I probably don’t agree to it either, but I find the perspective brought into the discussion to be a good contribution.

I see this quite often, and actually tend to spend most of my votes “rescuing” comments, that at least shouldn’t be suppressed just for being unpopular.

There is a kind of bias at play where dissenting opinions are held to a much higher standard of quality and thus having a higher chance for being censored.

So I’ve been thinking if there should be a separation of quality and sentiment votes. Perhaps it would prevent some accidental censoring.

Writing this it occurs to me that the bias would probably still be there though. So a more qualitative approach perhaps. One could imagine some mechanism by which the poster is allowed to iterate on the comment, based on feedback, before final judgement.

I too would like to see an experiment with two types of votes (agree/disagree and quality/shitpost), but I don't think there's a big problem here. Things balance out in the end. Some people instinctively downvote things they disagree with, other upvote posts for quality regardless of their personal position on the topic; some, like you, rescue comments. Things can be in flux initially, but within couple of hours they stabilize, and the outcome is decent enough. The key thing is not treating karma points and "black/grey" instability personally; it's just the mechanism at work.
Why not require that written replies or justifications be provided for each vote. probably because of the voter's utility of voting is cheap expressions of approval or disapproval, without requiring the effort of engaging the poster or formulating the reasons for voting at all. Hence, I suspect voting discourages engagement.

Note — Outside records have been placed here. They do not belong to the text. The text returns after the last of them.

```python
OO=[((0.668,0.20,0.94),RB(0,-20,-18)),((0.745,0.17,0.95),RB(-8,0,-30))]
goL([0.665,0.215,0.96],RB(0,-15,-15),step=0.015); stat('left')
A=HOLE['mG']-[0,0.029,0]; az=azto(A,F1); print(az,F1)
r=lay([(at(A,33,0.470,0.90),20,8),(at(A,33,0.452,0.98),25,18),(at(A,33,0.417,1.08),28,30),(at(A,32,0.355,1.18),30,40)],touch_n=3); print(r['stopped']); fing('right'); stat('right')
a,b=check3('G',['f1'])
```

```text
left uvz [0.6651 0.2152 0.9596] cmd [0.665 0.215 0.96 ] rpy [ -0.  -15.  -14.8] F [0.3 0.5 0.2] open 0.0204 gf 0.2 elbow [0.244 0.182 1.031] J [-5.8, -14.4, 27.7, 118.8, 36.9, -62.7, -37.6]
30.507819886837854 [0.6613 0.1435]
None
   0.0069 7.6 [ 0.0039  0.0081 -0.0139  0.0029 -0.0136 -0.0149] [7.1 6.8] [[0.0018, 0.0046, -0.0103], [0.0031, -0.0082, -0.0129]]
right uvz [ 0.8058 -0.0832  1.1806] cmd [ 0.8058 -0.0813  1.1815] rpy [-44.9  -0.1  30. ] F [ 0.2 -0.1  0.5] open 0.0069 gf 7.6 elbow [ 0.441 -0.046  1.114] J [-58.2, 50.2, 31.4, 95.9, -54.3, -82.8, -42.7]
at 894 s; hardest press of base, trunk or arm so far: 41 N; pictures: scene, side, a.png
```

For downvotes it discourages the kind of engagement that derails productive conversations (ie it inhibits flamewars by providing cheaper outlet for negatively valenced emotional responses).
same.
“Many individual / independent creators 100% rely on the ability to reach others and people generally respond to the flock of many people liking / sharing a single post of some kind.“

what if Instagram let you see only your page metrics, but nobody elses?

The problem is, individual/independent creators making honest living off these features have to do it this way because of all the people - advertisers, content marketers - making dishonest living (and quite good a living), creating a people-hostile environment. The system needs very deep changes, but that doesn't mean we can't have the welfare of artists and writers in mind when proposing or implementing those changes.